Parents gather in front of the Kamarajar High School gates to pick up their children. One of the largest in Dharavi, this school was founded by a Tamil trust.

For a few hours every weekday the streets of Dharavi, usually bursting with the honks of vehicles and the cries of hawkers, are turned over to a more discreet force as throngs of local schoolchildren follow their daily path back home, the patterns of their neatly-ironed uniforms cutting a sharp contrast to the furious energy around them. In the minds of many, Dharavi’s enduring label of ‘slum’ still carries with it many of the connotations of an uneducated urban poor scratching out a living through menial wage jobs. While this may be true for some of the older residents, education here is actually on everyone’s mind, and it has become a true industry in many ways. Some of the largest structures in Dharavi are its schools, whose multi-level concrete walls rise far above ordinary dwellings and house classrooms teeming with students eager to use any foreigner as the proof of their English skills. However, not all of these schools are created equal; ask Dharavi residents what their opinion of the local public school run by the BMC is, and you’ll likely hear a list of complaints ranging from inadequate teachers to lack of supplies, each flaw a roadblock against academic success.

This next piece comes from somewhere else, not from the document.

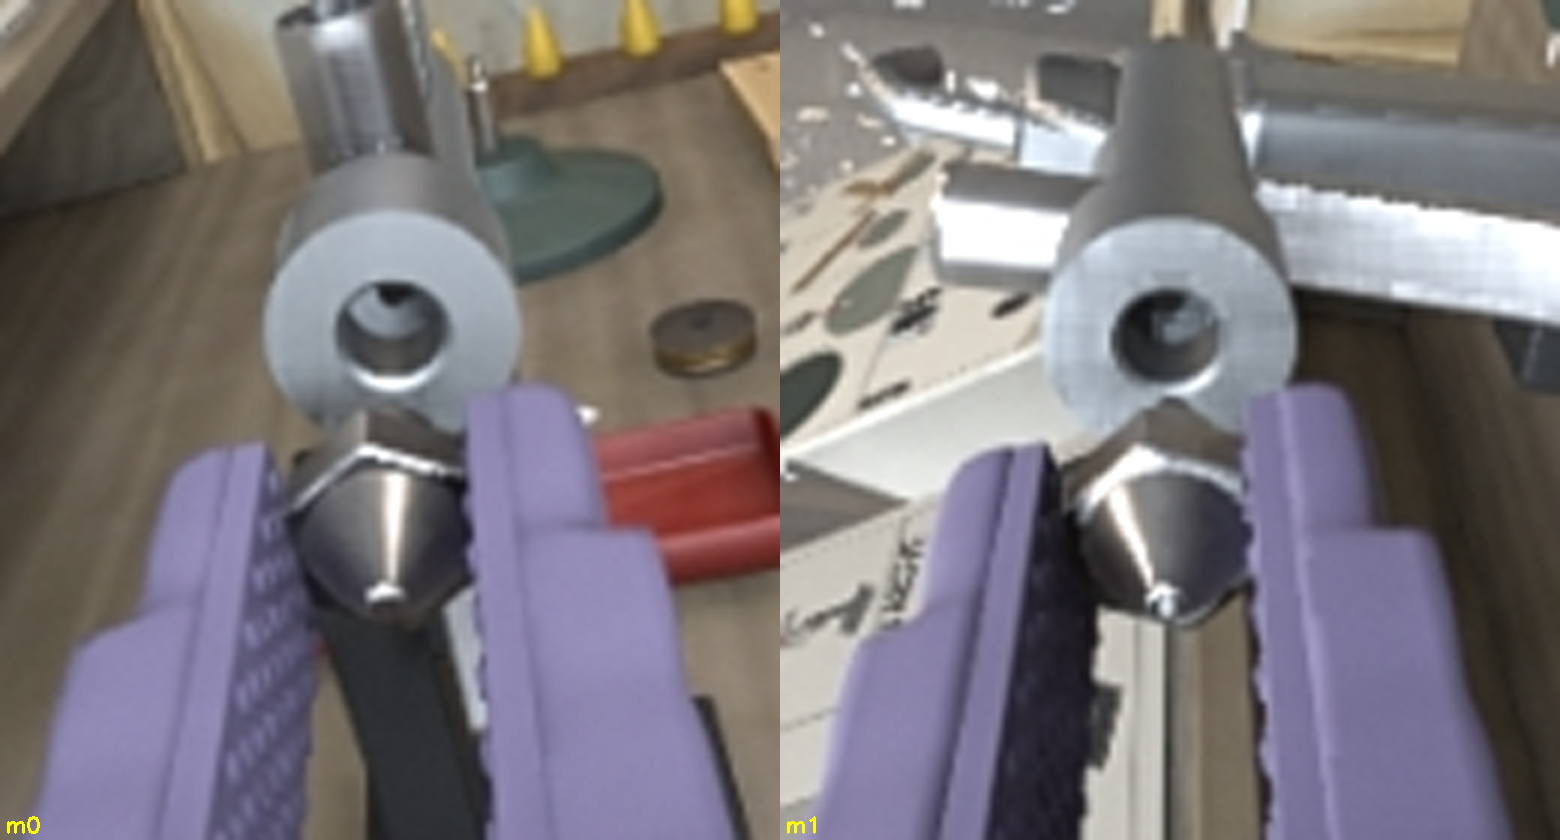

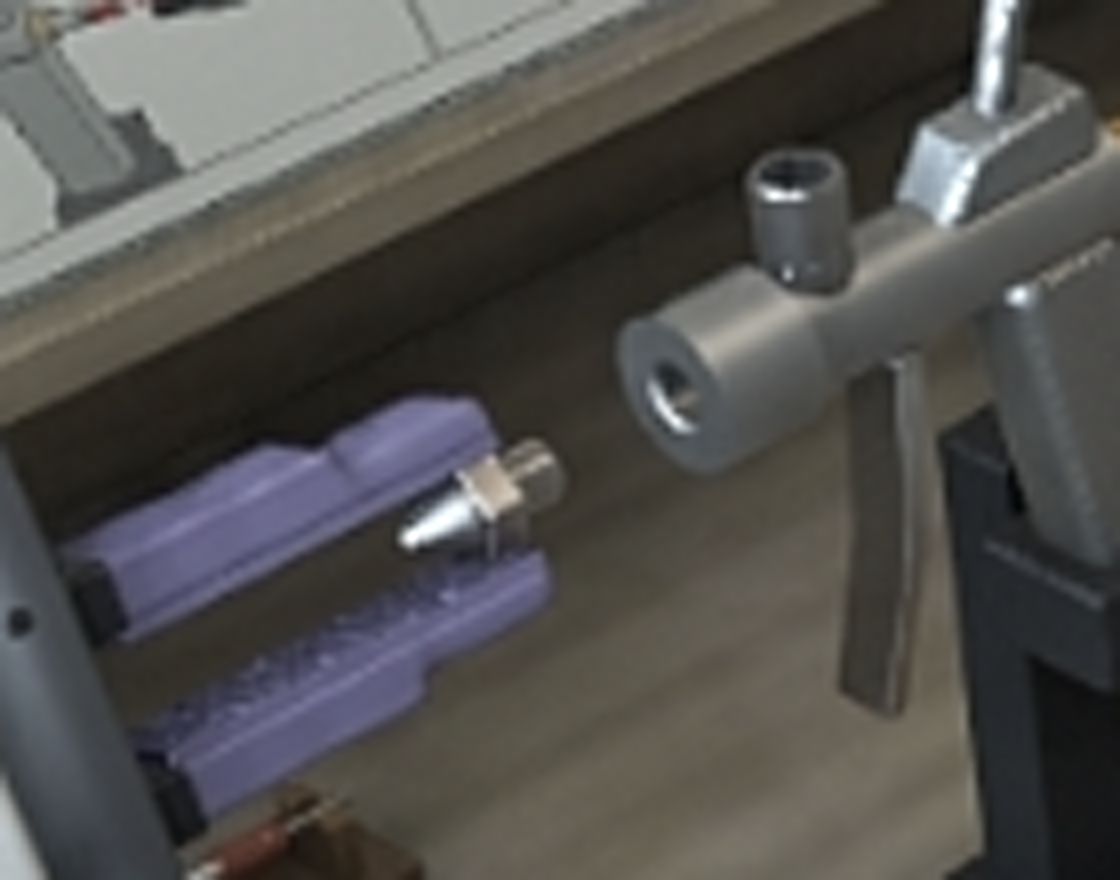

Yet hanging on lamp-posts along Dharavi’s main roads, it’s also possible to spy posters hailing the top marks of local students in high school exams. Many of them come from the numerous ‘private-unaided’ schools scattered around Dharavi, whose roots are deeply bound up with the evolution of the area. The various communities that have converged on Dharavi to make it what it is today have also played a significant role in its socio-political and economic form, most obviously through countless workshops and manufacturing activities but also through larger scales forms of collective organization. One of the most unique of these are what we can call ‘community’ or ‘homegrown’ schools, grassroots efforts started by local trusts during the past decades that have evolved to become respected institutions hosting more than 2000 students each. Stuck between the pressures of Mumbai’s ever-changing landscape and the constraints of the city’s perilous bureaucracy, over time communities in Dharavi have managed to mobilize along lines of caste and ethnicity to give rise to these thriving schools. During the past few weeks, and thanks to the help of Shyam, who is part of the urbz team, I’ve attempted to collect information on this phenomenon, looking at the school’s’ historical role within Dharavi as well as their current evolution to understand through the lens of education the agency of residents in shaping their urban futures.

Trustees of a local Dravidian society, who run the Ganesh temple and the associated high school. The general secretary, pictured on the top right, was kind enough to give some time for an interview.
Trustees of a local Dravidian society, who run the Ganesh temple and the associated high school. The general secretary, pictured on the top right, was kind enough to give some time for an interview.

A look back at the context where these schools were forged brings some elucidation about their present role. Indeed, although Tamil schools have been present in Dharavi since the 1920s, the current generation of schools dates back to the 1960s. At the time, the quality of public education to be found in Dharavi was dismal, and to make matters worse residents endured discrimination and exclusion from private schools outside the settlement in large part because of their lower-caste status. Trapped by the lack of social horizons, many communities had no one to turn to but themselves, drawing upon their own social ties and the resources of prominent members to organize trusts that would eventually fund these schools. Thus over the years, Dharavi has seen the establishment of various Tamil, Kannada or Marathi trusts, and from modest beginnings where students would pack into a single hut, many schools have grown exponentially to welcome hundreds, sometimes thousands, of pupils. In some cases, the schools are linked to a religious organization; for example a local Dravidian society, who over a century ago collectively acquired the land where a Ganesh temple now stands, only managed to put together the funds for a school eighteen years ago. The forms of community ties that create schools can cut across not only social lines within Dharavi but also geographical lines, as linkages between the ethnic community that started the trust and their region of origin are formed through the generosity of wealthy individuals or the perpetuation of other socio-economic ties like celebrations and the recruitment of teachers.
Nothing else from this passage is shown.